Mission: Impossible: The Fifth TV Season
Dig that groovy purple cover! Now solidly rooted in the Seventies (following the occasional fashion hints in Season 4), Season 5 introduced Lesley Ann Warren as the show's first female regular since Barbara Bain left after the third season) and a young, mustacheless Sam Elliot. Leonard Nimoy returned for one more season, as well as all the other regulars from Season 4. Season 5, which ran from 1970-71, is the last season to retain the series' original overseas espionage focus, with nearly half the episodes already turning toward the American "Syndicate" who would prove the IMF's enemy for its final years. So, needless to say, Mission: Impossible: The Fifth TV Season is an essential purchase for spy fans!

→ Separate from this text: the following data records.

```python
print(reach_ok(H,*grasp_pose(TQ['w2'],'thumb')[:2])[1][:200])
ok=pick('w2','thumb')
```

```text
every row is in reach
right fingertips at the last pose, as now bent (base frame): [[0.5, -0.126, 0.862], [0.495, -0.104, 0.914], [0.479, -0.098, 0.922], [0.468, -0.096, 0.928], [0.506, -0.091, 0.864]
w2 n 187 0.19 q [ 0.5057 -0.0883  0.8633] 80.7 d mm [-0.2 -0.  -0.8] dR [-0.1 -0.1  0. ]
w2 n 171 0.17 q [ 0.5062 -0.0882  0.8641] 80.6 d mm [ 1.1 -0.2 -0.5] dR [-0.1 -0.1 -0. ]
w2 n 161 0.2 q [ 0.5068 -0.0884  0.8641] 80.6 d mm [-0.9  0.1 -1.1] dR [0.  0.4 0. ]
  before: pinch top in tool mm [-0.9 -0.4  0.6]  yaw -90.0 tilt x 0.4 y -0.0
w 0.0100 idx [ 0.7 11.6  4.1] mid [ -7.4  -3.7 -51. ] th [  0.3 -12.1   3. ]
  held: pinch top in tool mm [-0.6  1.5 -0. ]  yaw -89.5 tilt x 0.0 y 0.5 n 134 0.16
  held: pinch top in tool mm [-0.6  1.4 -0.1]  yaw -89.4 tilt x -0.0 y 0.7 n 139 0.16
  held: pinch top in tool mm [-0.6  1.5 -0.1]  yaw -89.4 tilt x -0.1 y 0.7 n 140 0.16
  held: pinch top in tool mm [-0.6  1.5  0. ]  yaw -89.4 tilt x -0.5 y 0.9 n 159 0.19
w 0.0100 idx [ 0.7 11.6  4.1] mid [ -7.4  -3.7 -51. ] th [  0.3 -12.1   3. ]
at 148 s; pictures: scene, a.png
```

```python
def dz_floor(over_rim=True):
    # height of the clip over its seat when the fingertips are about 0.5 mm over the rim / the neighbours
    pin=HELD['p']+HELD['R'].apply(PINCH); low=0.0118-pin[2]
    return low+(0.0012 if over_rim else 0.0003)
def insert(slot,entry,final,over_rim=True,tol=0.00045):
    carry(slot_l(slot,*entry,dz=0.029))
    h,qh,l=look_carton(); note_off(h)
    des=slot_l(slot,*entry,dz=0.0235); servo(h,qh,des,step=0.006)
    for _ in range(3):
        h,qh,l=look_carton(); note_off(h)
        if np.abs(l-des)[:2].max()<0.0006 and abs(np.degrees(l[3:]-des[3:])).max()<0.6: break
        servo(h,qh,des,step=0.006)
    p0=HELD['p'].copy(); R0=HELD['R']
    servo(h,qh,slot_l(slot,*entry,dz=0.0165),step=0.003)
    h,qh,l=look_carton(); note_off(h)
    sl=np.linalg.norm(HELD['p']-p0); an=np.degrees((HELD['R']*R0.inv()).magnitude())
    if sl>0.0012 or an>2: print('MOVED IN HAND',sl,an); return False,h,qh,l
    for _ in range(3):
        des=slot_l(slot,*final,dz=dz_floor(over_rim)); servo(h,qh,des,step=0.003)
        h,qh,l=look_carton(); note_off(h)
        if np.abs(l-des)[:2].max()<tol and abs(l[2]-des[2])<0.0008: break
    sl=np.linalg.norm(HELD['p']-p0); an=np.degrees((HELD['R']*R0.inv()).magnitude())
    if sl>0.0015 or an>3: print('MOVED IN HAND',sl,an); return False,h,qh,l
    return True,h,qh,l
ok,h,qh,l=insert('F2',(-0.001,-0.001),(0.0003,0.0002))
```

You Don't Mess With the Zohan
The intriguing premise for this Judd Apatow-produced comedy was "Adam Sandler as a top Mossad agent who quits to become a hairdresser." Unfortunately, in the final product Sandler's Zohan is more superhero than super-agent, trading gravity-defying blows with John Turturro’s surprisingly amiable Palestinian terrorist the Phantom. The opening generates some good, over-the-top sight gags as it parodies chase scenes in Bourne and Bond movies, but once Zohan arrives in New York, the film is far more concerned with his having sex with old ladies (a regular Sandler fixation) than with spying. I'm actually kind of afraid of what the "extended and unrated" DVD might add, but usually that's just a publicity gimmick that doesn't add much at all. Still, the DVD is loaded with special features, and completists might want to Netflick it for the opening, at least.
1 comment:
My sister was watching a bootleg version of Zohan a few months ago so I caught the scene where he has sex with Lainie Kazan, a gal I wouldn't mind pounding like a tough steak. I didn't realize there was more of that in the film.